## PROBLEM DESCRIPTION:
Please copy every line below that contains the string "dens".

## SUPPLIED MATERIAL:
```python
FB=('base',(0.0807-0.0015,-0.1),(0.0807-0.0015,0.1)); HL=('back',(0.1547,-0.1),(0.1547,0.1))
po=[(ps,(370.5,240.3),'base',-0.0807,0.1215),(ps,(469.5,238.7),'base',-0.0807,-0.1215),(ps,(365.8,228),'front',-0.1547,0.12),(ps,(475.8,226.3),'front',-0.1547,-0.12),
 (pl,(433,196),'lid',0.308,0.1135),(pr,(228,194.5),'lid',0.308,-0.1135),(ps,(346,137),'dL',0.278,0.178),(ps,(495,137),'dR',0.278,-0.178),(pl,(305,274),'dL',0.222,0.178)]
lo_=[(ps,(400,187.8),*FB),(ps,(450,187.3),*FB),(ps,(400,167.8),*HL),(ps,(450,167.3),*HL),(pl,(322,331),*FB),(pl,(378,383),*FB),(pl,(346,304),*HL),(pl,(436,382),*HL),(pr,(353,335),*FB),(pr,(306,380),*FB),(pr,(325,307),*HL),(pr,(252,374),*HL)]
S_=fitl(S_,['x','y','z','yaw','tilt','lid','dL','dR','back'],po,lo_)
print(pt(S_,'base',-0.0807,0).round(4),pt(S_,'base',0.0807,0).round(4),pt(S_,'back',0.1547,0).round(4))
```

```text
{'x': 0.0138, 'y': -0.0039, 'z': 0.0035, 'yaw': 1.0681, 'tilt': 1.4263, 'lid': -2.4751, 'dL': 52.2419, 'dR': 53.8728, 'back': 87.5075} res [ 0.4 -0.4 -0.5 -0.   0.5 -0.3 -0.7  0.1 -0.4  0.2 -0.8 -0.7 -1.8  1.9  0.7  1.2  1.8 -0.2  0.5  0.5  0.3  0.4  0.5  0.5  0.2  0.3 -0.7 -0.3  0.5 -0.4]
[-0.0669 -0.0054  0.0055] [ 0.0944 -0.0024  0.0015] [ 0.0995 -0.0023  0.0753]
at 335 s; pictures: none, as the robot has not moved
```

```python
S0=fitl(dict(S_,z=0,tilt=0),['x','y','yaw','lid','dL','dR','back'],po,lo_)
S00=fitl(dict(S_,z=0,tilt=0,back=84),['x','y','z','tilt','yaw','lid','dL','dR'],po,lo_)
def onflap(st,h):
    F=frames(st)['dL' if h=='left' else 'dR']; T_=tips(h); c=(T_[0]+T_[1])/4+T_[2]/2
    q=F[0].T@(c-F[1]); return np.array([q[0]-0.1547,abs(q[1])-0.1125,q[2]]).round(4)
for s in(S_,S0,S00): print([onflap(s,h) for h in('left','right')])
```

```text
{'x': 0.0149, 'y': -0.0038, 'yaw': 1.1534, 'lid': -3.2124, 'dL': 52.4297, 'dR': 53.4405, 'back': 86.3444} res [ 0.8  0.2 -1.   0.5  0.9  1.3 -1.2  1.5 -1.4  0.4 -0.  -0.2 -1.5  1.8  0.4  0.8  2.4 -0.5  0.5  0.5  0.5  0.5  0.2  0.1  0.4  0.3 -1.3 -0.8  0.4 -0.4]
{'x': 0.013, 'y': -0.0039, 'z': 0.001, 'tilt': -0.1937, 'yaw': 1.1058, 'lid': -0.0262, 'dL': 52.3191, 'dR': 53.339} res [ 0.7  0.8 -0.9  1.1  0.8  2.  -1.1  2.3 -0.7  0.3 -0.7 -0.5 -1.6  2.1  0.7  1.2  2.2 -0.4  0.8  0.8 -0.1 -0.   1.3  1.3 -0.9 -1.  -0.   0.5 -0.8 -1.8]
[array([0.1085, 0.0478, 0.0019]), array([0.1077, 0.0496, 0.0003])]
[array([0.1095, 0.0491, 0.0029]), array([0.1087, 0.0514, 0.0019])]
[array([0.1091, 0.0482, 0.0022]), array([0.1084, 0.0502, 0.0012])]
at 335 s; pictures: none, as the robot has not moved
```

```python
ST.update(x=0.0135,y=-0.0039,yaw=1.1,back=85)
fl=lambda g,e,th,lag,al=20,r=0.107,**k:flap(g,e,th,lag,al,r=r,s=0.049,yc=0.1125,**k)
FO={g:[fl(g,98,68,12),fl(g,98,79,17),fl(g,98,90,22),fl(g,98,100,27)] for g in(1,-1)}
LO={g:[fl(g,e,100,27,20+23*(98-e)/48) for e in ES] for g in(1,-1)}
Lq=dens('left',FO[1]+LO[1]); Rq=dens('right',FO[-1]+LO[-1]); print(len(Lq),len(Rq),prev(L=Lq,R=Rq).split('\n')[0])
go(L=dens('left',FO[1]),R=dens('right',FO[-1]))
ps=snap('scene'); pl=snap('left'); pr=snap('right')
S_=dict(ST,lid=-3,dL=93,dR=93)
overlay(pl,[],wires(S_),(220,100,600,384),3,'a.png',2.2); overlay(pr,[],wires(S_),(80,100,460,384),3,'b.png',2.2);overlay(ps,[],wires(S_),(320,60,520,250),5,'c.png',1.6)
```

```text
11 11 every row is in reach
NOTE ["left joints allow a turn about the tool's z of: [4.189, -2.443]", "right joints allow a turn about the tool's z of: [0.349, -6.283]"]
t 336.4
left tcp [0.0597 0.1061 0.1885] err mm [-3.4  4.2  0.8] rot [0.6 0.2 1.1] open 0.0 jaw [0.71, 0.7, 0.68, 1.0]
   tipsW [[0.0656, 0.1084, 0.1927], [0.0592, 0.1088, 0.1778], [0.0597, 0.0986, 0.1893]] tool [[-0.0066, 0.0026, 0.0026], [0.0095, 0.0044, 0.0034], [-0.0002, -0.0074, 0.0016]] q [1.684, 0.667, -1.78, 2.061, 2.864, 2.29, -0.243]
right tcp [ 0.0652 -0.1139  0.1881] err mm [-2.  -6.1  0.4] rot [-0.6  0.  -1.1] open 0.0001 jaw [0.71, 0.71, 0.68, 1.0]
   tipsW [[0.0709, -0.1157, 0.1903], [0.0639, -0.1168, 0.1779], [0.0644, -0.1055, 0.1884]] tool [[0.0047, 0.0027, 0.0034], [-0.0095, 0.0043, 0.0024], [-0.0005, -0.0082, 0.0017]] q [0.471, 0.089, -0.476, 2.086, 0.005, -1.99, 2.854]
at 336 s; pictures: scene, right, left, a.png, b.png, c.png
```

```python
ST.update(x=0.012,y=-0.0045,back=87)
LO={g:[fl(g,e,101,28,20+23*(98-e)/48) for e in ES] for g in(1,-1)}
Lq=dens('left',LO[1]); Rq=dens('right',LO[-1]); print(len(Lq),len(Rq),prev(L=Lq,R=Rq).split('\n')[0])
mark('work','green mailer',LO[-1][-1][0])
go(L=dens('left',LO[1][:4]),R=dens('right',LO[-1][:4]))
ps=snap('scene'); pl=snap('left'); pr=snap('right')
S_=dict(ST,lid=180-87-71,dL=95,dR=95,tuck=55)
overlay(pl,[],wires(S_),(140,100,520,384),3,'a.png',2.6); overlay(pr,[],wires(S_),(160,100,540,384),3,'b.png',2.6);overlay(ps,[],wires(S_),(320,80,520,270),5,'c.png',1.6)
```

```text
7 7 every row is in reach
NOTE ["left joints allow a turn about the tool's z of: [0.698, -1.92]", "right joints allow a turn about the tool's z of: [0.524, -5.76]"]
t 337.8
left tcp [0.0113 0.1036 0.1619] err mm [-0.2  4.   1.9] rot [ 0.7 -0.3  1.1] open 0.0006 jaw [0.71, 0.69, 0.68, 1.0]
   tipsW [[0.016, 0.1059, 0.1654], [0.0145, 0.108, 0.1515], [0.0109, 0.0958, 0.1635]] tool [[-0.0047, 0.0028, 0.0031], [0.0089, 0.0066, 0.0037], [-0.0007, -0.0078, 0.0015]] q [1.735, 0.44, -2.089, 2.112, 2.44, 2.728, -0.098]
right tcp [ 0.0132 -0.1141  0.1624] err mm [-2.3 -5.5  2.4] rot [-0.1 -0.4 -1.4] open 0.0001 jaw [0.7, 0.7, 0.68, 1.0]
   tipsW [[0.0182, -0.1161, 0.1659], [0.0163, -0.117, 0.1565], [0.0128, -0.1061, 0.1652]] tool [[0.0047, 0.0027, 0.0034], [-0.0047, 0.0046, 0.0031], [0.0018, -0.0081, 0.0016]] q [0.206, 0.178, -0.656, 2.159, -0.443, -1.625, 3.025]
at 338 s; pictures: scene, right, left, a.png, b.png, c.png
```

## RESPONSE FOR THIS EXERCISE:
Lq=dens('left',FO[1]+LO[1]); Rq=dens('right',FO[-1]+LO[-1]); print(len(Lq),len(Rq),prev(L=Lq,R=Rq).split('\n')[0])
go(L=dens('left',FO[1]),R=dens('right',FO[-1]))
Lq=dens('left',LO[1]); Rq=dens('right',LO[-1]); print(len(Lq),len(Rq),prev(L=Lq,R=Rq).split('\n')[0])
go(L=dens('left',LO[1][:4]),R=dens('right',LO[-1][:4]))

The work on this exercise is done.